Table 2 gives a brief overview of abortion laws in the two states. Again, numbers and specific details are retrieved from that table. Both, Idaho and Nevada belong to majority of 39 states that require an abortion to be performed by a licensed physician. This law serves to protect the health of the women concerned and requires special medical training of the physicians. Whilst Idaho refers to a specified point (viability of the fetus) in the pregnancy, Nevada chose a specific date (24 weeks) when an abortion is to be performed in a hospital. Technically, Idaho allows late-term abortions, so in the third trimester. However, a second physician must participate in that case. Here, on can think of a life or health endangerment of the mother-to-be because of the pregnancy. That is also the only reason why abortions can be performed after viability of the fetus in Idaho, whereas Nevada refers to the 24-week term again. Partial-birth abortions are enjoined in both states. A partial-birth abortion is an abortion in which the person performing the abortion partially vaginally delivers a living fetus before killing the fetus and completing the delivery. With regard to the public founding of abortion, both states prohibit the use of state funds unless the woman’s life is in danger or the pregnancy is the result of rape or incest. In addition to that, Idaho also restricts coverage of abortion in private insurance plans. Moreover, Idaho requires a 24-hours waiting period between the time she receives counseling and the actual abortion is performed and it also requires the consent of both parents if a minor decides to have an abortion whilst the law in Nevada is permanently enjoined.

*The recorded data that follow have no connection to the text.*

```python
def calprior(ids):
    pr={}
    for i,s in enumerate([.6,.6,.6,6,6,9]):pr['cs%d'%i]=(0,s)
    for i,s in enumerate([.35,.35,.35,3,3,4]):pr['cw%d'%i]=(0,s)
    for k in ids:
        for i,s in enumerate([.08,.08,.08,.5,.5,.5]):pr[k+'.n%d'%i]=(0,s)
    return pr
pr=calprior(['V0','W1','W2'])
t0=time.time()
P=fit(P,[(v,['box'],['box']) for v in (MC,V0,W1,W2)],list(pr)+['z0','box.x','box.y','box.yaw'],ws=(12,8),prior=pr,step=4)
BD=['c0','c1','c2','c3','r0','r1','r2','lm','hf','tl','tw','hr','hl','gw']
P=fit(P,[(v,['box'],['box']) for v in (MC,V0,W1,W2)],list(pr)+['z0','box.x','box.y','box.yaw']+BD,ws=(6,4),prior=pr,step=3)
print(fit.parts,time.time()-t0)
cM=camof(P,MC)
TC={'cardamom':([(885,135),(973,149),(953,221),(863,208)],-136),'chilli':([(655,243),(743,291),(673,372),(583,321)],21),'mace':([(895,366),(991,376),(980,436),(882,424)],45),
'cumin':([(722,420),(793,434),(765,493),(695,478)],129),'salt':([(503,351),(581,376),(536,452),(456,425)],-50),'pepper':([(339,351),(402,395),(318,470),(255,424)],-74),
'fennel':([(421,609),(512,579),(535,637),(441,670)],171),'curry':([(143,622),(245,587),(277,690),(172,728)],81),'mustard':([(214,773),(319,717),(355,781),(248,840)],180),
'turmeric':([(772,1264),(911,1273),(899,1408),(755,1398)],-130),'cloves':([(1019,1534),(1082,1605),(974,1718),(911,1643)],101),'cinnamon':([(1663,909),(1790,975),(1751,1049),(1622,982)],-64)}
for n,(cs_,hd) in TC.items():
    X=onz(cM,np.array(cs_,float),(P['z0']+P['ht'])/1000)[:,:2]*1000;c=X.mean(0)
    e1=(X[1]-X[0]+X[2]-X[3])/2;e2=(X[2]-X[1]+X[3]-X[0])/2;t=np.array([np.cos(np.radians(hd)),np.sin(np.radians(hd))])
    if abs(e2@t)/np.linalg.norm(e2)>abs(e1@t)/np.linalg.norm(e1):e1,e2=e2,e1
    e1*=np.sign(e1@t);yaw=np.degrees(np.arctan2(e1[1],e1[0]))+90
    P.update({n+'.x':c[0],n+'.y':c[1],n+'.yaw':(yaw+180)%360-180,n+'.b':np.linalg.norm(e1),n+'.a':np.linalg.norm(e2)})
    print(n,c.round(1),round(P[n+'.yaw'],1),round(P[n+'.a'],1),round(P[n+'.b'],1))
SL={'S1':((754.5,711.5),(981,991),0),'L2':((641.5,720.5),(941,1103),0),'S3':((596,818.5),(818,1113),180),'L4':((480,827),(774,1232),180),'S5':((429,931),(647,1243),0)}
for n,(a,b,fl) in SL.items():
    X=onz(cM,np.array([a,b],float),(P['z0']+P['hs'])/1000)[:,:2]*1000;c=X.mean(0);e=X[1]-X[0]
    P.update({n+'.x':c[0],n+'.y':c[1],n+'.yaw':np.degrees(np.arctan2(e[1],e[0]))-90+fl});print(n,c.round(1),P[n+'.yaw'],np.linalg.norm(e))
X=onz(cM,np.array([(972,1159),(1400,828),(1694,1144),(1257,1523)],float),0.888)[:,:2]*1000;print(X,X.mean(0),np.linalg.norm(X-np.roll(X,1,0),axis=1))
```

6 Abortion clinics are nonhospital facilities where half or more of patient visits are for abortion services; other clinics are sites where fewer than half of patient visits are for abortion services, including physi- cians' offices that provide 400 or more abortions per year. Physicians' offices are facilities that perform fewer than 400 abortions per year and have names suggesting that they are physicians' private practices.